Como é a cefaleia em salvas
- Cada crise de cefaleia em salvas dura entre 30 minutos e 2 horas, diferentemente da enxaqueca que dura entre 4 horas e 3 dias. Podemos afirmar que uma crise de cefaleia em salvas corresponde a 3 dias de crise fortíssima de enxaqueca concentrados em 30 ou 45 minutos.
- Podem ocorrer 3, 4 e até 5 dessas crises de cefaleia em salvas em um único dia.
- A crise de cefaleia em salvas vem com hora marcada. O paciente, quase sempre, sabe especificar precisamente o(s) horário(s) do dia em que sua(s) crise(s) acontece(m). É comum uma delas ocorrer de madrugada, uma a duas horas após o paciente adormecer.
- Depois da crise de cefaleia em salvas, a dor de cabeça pode passar completamente, ou a cabeça pode permanecer dolorida, até a próxima crise.

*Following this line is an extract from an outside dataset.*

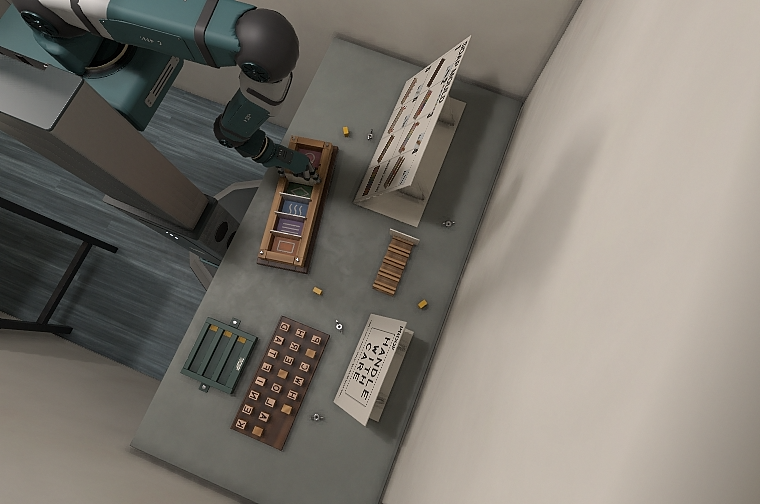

- As crises de cefaleia em salvas permanecem diárias por um período que varia entre semanas e meses. Em seguida costumam simplesmente ir embora, como se nada tivesse acontecido. Esse período durante o qual as crises ocorrem é conhecido como episódio de salvas, ou período de salvas.
- Cada período de salvas costuma ocorrer na(s) mesma(s) época(s) do ano para o mesmo paciente. Por exemplo, o paciente já sabe que todo mês de janeiro e fevereiro acontece o período de salvas, todos os anos. Em alguns pacientes, os períodos de salvas vêm a cada 2 ou 3 anos. Em outros, mais de uma vez ao ano, quase sempre em épocas pré-determinadas.
- Durante o período de salvas, e apenas durante esse período, o paciente não consegue beber nenhum álcool. Um gole sequer de bebida alcoólica, não importando quão baixo é o teor de álcool, é suficiente para desencadear imediatamente uma crise extra de cefaleia em salvas. Fora do “episódio de salvas”, este mesmo paciente ingere bebidas alcoólicas normalmente.
- Uma minoria dos portadores de cefaleia em salvas não possui períodos de salvas bem definidos, podendo ter crises de cefaleia em salvas a qualquer época, a qualquer momento.
Outras características da cefaleia em salvas:
Antigamente conhecida como cefaleia de Horton, cefaleia histamínica, cefaleia agrupada ou cefaleia em cachos, a cefaleia em salvas é uma doença rara. A dor da cefaleia em salvas é considerada pela medicina como sendo a mais forte dor que existe – muito mais até que a cólica dos rins, muito mais que a dor do parto. É possível que existam no máximo alguns milhares de sofredores dessa doença no Brasil, em contraste às dezenas de milhões de sofredores de enxaqueca. A imensa maioria dos sofredores de cefaleia em salvas está neste momento sem diagnóstico e sem tratamento adequados.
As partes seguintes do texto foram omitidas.